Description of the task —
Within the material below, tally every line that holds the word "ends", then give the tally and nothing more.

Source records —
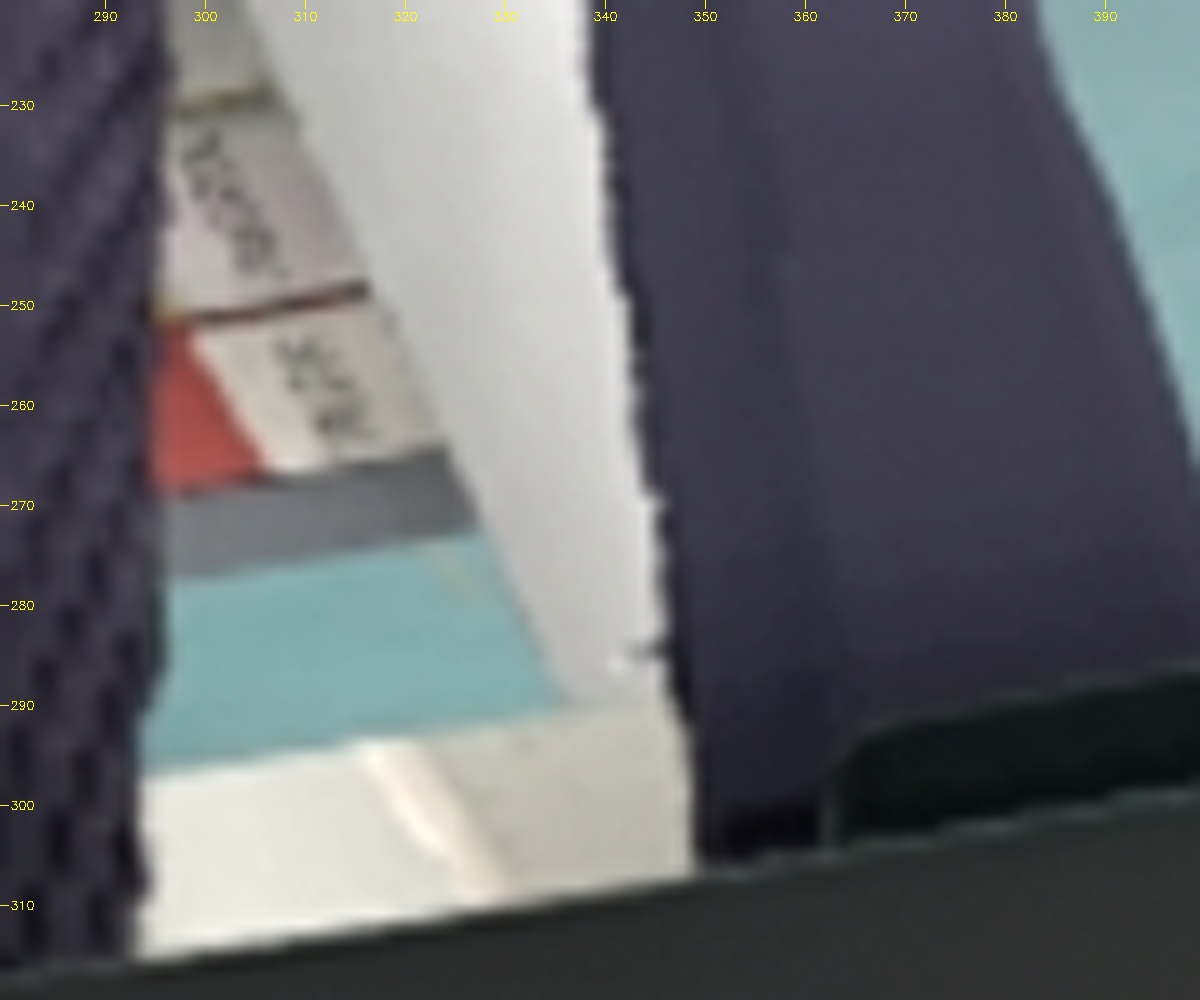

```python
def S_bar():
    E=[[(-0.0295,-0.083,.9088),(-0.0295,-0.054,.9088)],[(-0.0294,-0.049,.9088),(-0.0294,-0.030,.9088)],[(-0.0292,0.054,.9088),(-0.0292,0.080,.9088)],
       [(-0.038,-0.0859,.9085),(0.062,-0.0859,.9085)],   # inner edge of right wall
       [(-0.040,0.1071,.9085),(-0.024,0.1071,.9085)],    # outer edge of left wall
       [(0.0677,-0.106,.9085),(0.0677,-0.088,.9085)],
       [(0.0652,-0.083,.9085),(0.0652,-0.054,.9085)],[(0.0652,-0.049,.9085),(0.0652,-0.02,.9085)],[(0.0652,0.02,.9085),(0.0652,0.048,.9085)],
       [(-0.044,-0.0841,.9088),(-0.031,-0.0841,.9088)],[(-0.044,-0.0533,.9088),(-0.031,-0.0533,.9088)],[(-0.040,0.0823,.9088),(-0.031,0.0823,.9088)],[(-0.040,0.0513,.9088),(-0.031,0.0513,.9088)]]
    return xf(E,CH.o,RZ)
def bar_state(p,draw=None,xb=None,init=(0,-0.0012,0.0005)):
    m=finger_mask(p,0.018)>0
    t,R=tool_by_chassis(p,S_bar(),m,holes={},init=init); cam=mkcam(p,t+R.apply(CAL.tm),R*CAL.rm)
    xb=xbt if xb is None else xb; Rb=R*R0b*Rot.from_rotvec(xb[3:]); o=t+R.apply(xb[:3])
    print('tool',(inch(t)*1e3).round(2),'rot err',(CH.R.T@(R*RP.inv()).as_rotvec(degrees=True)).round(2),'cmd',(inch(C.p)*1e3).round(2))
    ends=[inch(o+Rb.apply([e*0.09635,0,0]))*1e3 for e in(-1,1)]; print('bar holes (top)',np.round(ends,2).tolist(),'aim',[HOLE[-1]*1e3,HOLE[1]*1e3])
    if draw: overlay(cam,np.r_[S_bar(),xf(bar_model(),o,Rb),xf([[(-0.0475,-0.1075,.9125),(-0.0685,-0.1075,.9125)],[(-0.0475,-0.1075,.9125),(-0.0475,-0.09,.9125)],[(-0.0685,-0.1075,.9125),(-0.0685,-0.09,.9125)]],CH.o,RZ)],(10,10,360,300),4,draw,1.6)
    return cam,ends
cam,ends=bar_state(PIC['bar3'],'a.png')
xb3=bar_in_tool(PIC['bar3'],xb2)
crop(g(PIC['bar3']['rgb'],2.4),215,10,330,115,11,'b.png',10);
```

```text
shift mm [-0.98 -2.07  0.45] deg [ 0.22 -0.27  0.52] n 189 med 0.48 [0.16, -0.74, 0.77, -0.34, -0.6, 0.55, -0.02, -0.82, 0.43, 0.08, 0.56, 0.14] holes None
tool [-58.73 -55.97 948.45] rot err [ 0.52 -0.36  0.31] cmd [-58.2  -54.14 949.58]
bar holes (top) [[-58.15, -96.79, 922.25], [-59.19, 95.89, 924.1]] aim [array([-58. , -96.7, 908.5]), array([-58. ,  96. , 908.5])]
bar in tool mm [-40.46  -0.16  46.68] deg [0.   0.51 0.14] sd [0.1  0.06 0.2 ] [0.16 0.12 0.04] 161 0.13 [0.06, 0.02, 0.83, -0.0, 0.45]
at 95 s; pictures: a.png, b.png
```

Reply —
3